Правда, над камином висела замечательная картина — портрет очень красивой женщины. Ее сходство с Ванессой бросалось в глаза, и он понял, что это ее мать.
Благородное происхождение этой женщины было бесспорно, и маркиз заметно приободрился. Ведь он по-прежнему боялся разочароваться при встрече с Ванессой.
Он не мог объяснить, почему у него возникло это странное чувство, но был уверен, что Ванесса не похожа ни на одну знакомую ему молодую женщину. Он знал многих людей искусства, общался с их близкими, но все они не имели с ней ровным счетом ничего общего.
Он вспомнил о низком своднике Ричарде Косуэе, вызывавшем у него отвращение, о том, как тот годами пил с принцем и чуть не погубил его. После каждой пирушки принц сваливался и по несколько дней лежал, мучась похмельем и желудочными болями.
Принц часто кутил и с Ричардом Бринсли Шериданом. Пьесы «Соперники», «Школа злословия» и «Критик» принесли ему международную известность, но вряд ли он мог образумить принца и повлиять на него в лучшую сторону.

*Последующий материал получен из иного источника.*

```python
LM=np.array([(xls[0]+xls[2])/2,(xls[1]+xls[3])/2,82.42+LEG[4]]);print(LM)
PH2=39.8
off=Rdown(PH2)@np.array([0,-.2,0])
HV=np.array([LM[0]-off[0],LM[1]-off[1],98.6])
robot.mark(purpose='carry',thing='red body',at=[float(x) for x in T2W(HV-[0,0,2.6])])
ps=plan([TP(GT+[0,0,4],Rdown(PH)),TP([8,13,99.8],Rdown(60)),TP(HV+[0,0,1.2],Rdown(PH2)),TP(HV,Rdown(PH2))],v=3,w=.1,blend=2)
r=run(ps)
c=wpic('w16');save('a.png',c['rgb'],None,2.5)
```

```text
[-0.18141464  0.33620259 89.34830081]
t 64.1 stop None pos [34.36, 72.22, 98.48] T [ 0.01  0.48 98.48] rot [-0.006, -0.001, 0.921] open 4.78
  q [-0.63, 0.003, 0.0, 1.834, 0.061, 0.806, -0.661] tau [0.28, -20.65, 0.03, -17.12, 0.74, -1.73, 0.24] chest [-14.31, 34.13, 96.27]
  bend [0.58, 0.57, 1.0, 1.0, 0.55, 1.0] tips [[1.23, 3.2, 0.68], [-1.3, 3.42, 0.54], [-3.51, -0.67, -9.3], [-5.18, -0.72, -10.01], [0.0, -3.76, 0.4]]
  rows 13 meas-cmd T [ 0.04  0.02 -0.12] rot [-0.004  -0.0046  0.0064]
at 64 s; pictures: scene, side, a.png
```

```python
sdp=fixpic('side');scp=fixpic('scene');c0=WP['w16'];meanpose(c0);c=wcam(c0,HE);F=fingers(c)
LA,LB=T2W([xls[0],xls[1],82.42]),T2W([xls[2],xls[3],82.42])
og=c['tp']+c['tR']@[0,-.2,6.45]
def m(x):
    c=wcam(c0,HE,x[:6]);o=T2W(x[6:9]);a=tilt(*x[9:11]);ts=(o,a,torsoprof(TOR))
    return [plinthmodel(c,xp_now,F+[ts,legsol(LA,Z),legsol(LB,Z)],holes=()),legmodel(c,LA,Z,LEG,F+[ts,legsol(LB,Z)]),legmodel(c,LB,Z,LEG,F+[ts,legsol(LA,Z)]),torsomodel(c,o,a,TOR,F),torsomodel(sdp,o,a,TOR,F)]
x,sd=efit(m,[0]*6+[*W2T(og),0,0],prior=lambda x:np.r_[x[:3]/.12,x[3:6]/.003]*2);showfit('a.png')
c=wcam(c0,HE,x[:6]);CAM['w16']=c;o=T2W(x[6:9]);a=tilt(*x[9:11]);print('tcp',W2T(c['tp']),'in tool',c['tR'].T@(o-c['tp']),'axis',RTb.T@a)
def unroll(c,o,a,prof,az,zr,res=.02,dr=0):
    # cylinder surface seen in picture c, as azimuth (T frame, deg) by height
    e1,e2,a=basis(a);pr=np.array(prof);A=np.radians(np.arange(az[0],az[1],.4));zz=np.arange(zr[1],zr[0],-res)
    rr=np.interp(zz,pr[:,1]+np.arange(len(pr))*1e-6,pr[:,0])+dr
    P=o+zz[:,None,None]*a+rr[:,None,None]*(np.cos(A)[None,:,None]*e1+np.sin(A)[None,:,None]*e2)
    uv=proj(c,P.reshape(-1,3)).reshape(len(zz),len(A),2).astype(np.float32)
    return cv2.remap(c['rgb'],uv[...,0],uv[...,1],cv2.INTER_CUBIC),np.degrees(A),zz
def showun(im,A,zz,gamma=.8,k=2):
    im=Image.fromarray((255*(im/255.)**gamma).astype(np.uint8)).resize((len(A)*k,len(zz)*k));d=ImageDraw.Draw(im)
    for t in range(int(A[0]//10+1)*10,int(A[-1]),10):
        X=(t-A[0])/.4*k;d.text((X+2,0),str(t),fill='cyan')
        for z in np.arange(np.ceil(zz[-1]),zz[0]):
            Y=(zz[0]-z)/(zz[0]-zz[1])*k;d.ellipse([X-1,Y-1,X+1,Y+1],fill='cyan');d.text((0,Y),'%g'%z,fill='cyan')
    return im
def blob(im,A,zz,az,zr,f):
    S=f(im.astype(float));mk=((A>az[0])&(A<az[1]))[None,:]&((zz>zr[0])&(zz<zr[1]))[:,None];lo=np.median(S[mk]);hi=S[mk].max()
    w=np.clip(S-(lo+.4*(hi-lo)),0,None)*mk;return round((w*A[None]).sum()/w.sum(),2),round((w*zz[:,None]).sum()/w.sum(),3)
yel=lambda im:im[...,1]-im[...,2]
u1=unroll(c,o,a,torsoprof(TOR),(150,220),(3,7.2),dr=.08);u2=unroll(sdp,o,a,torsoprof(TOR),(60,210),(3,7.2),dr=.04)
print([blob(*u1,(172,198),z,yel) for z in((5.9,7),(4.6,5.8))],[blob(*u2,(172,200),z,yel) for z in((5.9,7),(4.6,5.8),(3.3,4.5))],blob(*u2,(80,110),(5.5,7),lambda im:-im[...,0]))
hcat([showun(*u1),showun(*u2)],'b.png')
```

Круг друзей принца был весьма разнообразен — среди них встречались люди чрезвычайно умные и талантливые, но их было немного, и их все равно считали вертопрахами и презирали. Хуже всего, что о принце судили по его приятелям и отзывались весьма нелестно.
Конечно, его знакомства не ограничивались представителями богемы. Принц дружил и с молодыми аристократами достаточно строгих правил вроде маркиза, который любил бывать с его высочеством в узком кругу, и наслаждался его обществом.
Принц, несомненно, обладал актерским талантом и, как говорил герцог Веллингтон, мастерски воспроизводил манеры, жесты, интонации и даже голоса других людей.
Джордж Бруммел полагал, что его артистическое дарование было поистине исключительно. Не родись он в королевской семье, принц мог бы стать лучшим комическим актеров Европы.
Принц был изящен, остроумен и считался выдающимся музыкальным критиком.
Однако маркиз видел, как легко и беззаботно он губил свою репутацию и растрачивал таланты в неподобающем обществе. Рэкфорд держался независимо, но мнение света было ему отнюдь не безразлично.
Маркиз не желал, чтобы над ним посмеивались снобы или завсегдатаи великосветских салонов.